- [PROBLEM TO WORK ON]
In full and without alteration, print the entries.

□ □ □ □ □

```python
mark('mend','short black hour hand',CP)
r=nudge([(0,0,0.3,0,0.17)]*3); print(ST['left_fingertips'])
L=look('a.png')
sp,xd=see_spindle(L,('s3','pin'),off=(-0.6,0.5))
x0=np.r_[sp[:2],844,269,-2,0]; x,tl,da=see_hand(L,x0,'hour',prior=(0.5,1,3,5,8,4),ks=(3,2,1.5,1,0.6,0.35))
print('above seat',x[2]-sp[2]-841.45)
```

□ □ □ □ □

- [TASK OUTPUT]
```python
mark('mend','short black hour hand',CP)
r=nudge([(0,0,0.3,0,0.17)]*3); print(ST['left_fingertips'])
L=look('a.png')
sp,xd=see_spindle(L,('s3','pin'),off=(-0.6,0.5))
x0=np.r_[sp[:2],844,269,-2,0]; x,tl,da=see_hand(L,x0,'hour',prior=(0.5,1,3,5,8,4),ks=(3,2,1.5,1,0.6,0.35))
print('above seat',x[2]-sp[2]-841.45)
```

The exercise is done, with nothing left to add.